Home > Other > Emily Post > Page 39
Emily Post Page 39

by Laura Claridge


  The season’s social distractions, geared to her favorite profession, proved a tonic for Emily, shocked by her cousin’s death. On January 23, 1931, Ken Murchison, a family friend, Bruce Post’s mentor, and his grandfather’s beloved colleague, yet again joined the antics of the Society of Beaux Arts Architects, founded in 1894 with Bruce Price and his colleagues at the fore. Its balls highlighted Venice one year, a Renaissance reconstruction the next. A certain playfulness had always helped undercut the public’s suspicion of a lurking elitism, such misgivings aroused by the frivolity and the high ticket prices ($15 in 1894). Money and architecture seemed interbred. Now, with large numbers of the profession standing in breadlines, even the well- heeled and best- known architects could no longer take their jobs for granted.

  An advertisement in early January had described the ball as “modernistic, futuristic, cubistic, altruistic, mystic, architistic and feministic.” “Fete Moderne—a Fantasy in Flame and Silver” prophesied a new architectural surge just around the corner. The organization staged a “tableau vivant” of Manhattan’s skyline, a dramatic contrast to the pastoral tableaux Bruce and Josephine had created at the Academy of Music when Emily was a little girl. The runway was festooned with several dozen architects- as- models dressed to recall the buildings they had designed, including the Empire State Building, the Chrysler Building, the Fuller Building, and the Waldorf-Astoria Towers. Though this group was known for its disdain toward contemporary art, the artists still swayed with the times, at least tonight: Main Street was done up as a Cubist “midway” with “modernist trees dotting the village green.”
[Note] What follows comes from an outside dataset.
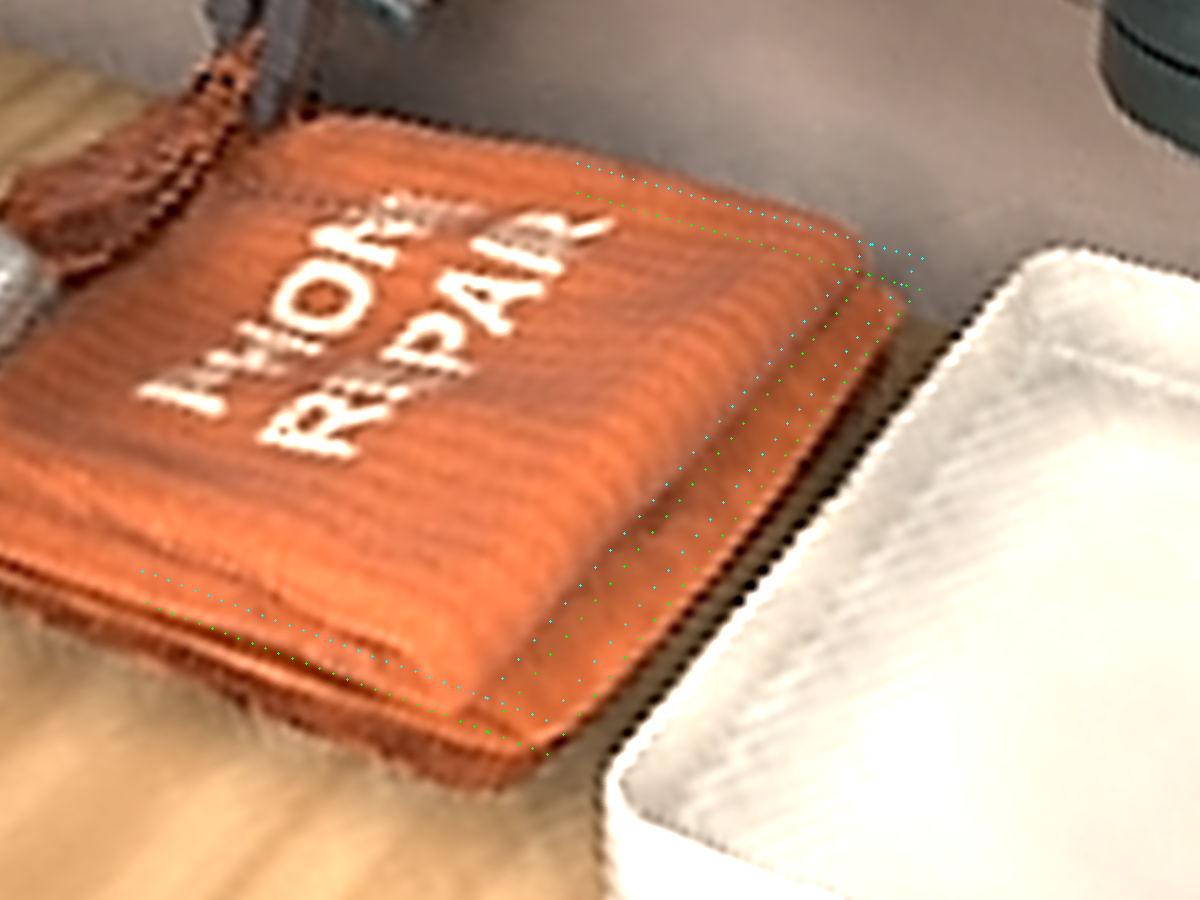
  PUBLICITY GENERATED BY the gala disguised for a few more weeks the toll the Depression was exacting from Bruce’s profession. The New York Times reported in mid-January that more than 500 architects had registered at the Emergency Employment Committee in Manhattan, 180 of them in “desperate need” with two or more children to feed. Over the next months, the profession’s employment rate dropped further; new buildings were not on anyone’s list of priorities. Emily was a near- constant presence at fund-raisers led by the Women’s Auxiliary of the American Architects Society, whose volunteers tried to help architects find work. Even Alva Vanderbilt Belmont, who typically supported feminist agendas these days, sponsored relief events for the men (and more than a few women).
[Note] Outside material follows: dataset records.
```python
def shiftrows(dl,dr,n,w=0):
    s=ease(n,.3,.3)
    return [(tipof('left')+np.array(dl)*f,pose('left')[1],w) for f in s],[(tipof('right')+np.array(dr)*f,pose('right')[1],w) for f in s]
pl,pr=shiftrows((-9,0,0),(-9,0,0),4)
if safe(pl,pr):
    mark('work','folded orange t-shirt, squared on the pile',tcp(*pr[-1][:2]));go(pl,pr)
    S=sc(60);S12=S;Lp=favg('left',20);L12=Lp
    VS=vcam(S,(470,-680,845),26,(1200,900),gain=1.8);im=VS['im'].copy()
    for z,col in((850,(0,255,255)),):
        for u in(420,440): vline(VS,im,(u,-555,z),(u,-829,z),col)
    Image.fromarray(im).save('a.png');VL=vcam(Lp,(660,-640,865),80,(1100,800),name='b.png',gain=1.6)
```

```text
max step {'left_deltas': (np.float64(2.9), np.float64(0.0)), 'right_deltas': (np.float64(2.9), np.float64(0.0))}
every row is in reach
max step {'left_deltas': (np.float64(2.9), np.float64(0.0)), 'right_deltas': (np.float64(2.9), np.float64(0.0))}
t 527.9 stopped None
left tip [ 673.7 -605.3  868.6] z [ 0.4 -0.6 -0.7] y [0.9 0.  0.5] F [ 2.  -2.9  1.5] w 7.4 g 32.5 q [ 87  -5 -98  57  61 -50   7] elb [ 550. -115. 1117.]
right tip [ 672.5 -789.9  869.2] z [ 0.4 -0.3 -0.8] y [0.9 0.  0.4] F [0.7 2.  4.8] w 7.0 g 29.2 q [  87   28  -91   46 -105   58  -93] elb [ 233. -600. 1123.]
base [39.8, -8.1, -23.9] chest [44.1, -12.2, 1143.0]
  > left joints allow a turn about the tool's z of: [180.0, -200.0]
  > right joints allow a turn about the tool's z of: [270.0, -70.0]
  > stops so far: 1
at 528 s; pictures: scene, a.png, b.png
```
  But by March the situation had only worsened, and Emily’s organization enlisted the New York Times to again publicize the architects’ plight. Socialites with their wealth intact devised a strategy to employ architects on their abundant private lands, with these “owners of country real estate” funding the project. After all, roofs still needed mending, and the exteriors of many houses shouted for a new coat of paint. Porches, stairways, stone fences: the architects, when hired, found that they could build such necessary country improvements by themselves, their assistants no longer necessary.
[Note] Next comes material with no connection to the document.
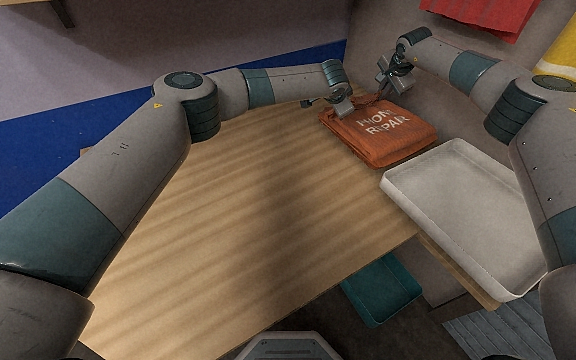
  While her father’s revered profession stagnated—men her dead son’s age suffering the most—Emily was interviewed by the Associated Press on the question of “to dunk or not to dunk corn pone in potlikker,” the habit of soaking eggless cornbread in leftover green bean juice a well- publicized characteristic of Louisiana’s notorious Governor Huey Long. “I can’t set down rules that conflict with neighborhood customs,” Emily politely responded. “The only thing I can offer is when in Rome, do as the Romans do . . . . The only thing I really care about is rudeness of the host or hostess. Their business is to see that the guests enjoy themselves. If it is going to make somebody unhappy to have to dunk, let him be allowed to crumble. We can’t set rules here in New York for the rest of the world without knowing neighborhood custom.” Emily Post had become a relativist, whether she knew it or not.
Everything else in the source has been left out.